Investment implications

in closure, a few investment implications for South African investors. The last point argues for sufficient diversification. Local politics can take a turn for the worst again, and international exposure is the best hedge against this. By the same token, it should be clear that this is far from the only country where people are unhappy. Overexposure to South African assets is risky, but when valuations are attractive – such as now, broadly speaking – investors can still lean into domestic asset classes.  

The broader question is what sort of risk premium or valuation buffer investors should demand for investing everywhere. There isn’t space in this article to tackle global government debt levels, for example, but one of the ways in which governments have been able to absorb popular anger in the West has been through borrowing and spending more.
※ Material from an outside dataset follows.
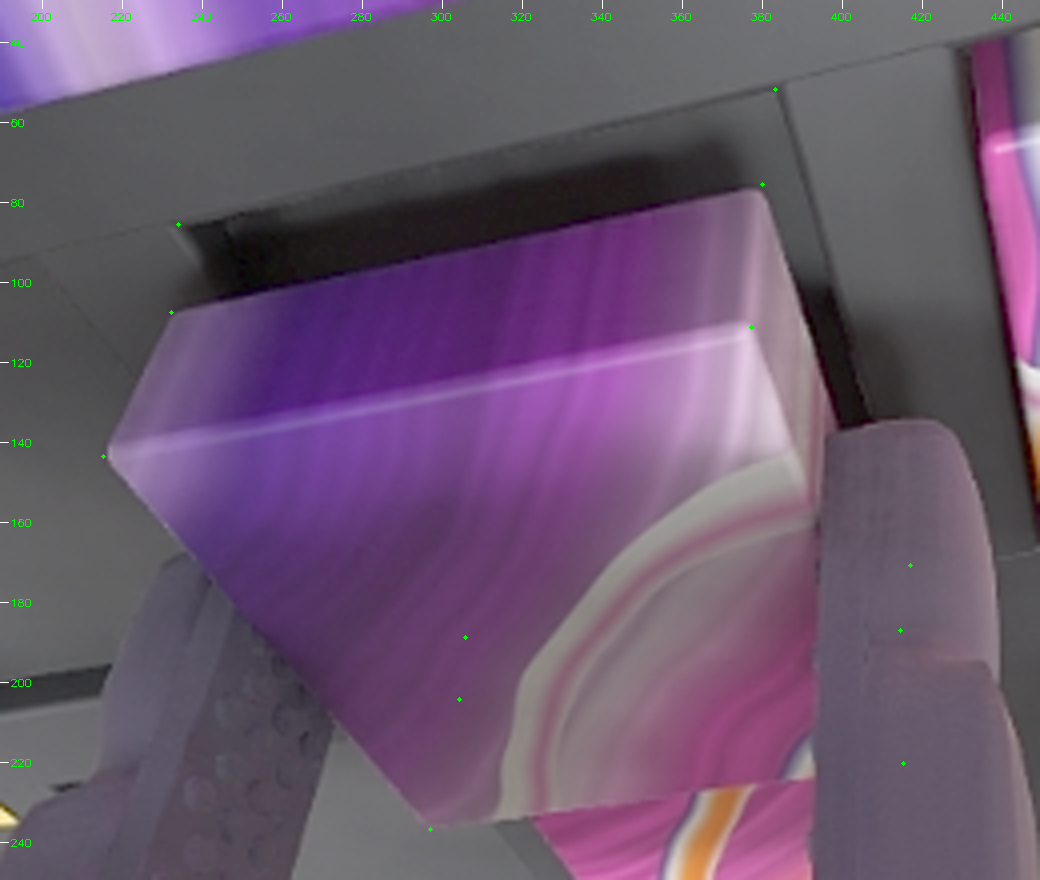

When that is no longer an option, the political fallout could be severe. Another example is AI, where it doesn’t seem to be on many investors’ radar screens that a political backlash could happen that will be negative for shareholders.

Nonetheless, it should also be pointed out that despite the upheaval of the past decade, investment returns have been good. Focusing on the headlines and betting against the market was also not a good idea. For instance, while UK stocks have lagged the US market, they haven’t been specifically hurt by Brexit since many are multinationals, also benefiting from a weaker pound.

Finally, geopolitics evolves and technology changes, while human nature doesn’t. We still make important investment decisions in using brains that evolved on the African Savanna over hundreds of thousands of years. Our mental tools to understand this complex landscape are the same ones that helped us avoid predators and find food or mates, while our emotion state often swings between greed and fear. Even in a turbulent world, the biggest risk most investors face are themselves.